Bendigo and Adelaide Bank
Bendigo and Adelaide Bank gets what might be called the Steve Bradbury award, named after the Australian skater who won an Olympic gold medal when his highly ranked competitors piled into each other just before the finishing line.
Australia’s dominant banks – ANZ, CommBank, NAB and Westpac – tally collective earnings of A$32 billion ($24 billion). If the big four are the merciless profiteers, as many Australians, including a good few politicians, see them, then Bendigo and Adelaide Bank can claim to be banking’s customer-friendly emancipator: community-oriented, attentive and the antithesis of those oligopolistic firms.
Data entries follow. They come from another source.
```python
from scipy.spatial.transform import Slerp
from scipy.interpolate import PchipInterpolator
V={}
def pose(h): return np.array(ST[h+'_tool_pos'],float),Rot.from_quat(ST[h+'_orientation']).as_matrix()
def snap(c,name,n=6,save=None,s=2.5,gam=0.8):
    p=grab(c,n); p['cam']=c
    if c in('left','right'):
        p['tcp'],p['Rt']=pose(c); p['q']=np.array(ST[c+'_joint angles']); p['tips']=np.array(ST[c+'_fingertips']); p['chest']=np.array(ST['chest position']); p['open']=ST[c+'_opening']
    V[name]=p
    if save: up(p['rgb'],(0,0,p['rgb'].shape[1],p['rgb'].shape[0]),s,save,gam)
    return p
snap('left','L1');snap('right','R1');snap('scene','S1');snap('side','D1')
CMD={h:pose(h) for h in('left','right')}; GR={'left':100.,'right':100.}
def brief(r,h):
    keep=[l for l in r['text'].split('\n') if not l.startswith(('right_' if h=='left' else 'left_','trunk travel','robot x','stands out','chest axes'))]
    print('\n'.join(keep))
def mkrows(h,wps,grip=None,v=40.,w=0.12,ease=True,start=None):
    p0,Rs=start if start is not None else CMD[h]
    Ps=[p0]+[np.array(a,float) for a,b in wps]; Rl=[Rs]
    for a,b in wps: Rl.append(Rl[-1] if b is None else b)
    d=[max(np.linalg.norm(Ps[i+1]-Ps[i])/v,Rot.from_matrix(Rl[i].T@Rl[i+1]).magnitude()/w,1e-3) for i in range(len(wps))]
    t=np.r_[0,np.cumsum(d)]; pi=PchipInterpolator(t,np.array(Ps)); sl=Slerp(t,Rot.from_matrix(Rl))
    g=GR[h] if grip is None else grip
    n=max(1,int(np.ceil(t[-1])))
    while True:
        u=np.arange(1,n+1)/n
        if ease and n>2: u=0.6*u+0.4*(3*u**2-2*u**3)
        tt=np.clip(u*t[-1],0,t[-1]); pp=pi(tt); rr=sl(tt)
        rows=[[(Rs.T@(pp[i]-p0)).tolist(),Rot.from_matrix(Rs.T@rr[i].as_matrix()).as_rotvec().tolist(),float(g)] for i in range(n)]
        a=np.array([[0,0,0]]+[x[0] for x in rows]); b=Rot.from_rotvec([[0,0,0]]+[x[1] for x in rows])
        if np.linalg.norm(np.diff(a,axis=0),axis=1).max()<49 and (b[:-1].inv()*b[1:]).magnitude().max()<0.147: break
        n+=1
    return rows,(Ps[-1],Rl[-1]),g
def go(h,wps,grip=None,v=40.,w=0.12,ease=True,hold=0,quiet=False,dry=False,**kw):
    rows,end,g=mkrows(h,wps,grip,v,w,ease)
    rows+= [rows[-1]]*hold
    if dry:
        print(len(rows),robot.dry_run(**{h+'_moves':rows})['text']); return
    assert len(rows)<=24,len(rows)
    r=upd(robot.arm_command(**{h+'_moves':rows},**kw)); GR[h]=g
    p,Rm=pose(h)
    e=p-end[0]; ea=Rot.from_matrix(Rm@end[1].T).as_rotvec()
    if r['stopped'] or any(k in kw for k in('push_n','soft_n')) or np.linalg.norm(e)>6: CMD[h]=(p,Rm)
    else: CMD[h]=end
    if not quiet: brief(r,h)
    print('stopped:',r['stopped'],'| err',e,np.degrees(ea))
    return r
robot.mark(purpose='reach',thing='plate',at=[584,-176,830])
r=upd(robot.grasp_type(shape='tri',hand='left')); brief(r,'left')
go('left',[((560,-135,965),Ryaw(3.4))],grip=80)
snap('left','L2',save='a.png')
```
While 2017 was the big four’s annus horribilis, with repeated revelations of market abuse and a royal commission into their misconduct, it has been smaller Bendigo’s boon.
And the market has noticed. Shares in the big four slumped when that royal commission was announced in November, but Bendigo stock soared.
Customers are noticing too. Though Bendigo and Adelaide is a fraction of the size of even the smallest of the big four, its searing focus on the customer has catapulted it into fifth place in Australia’s bank rankings, with annual earnings of A$416 million and 500 outlets nationwide.
Rural-based Bendigo has rewritten the rules of modern banking by reaching back into the themes of the past. It has expanded by partnering with local companies in districts across the country to restore banking and financial services to communities abandoned by the bloodless big-city banks.
Now it’s starting to do the same in places where the big four still dominate – in the cities. But as tech-loving Australians also warm to their own emerging fintechs, Bendigo’s existential challenge is to extend that same country spirit to the suburbs and online.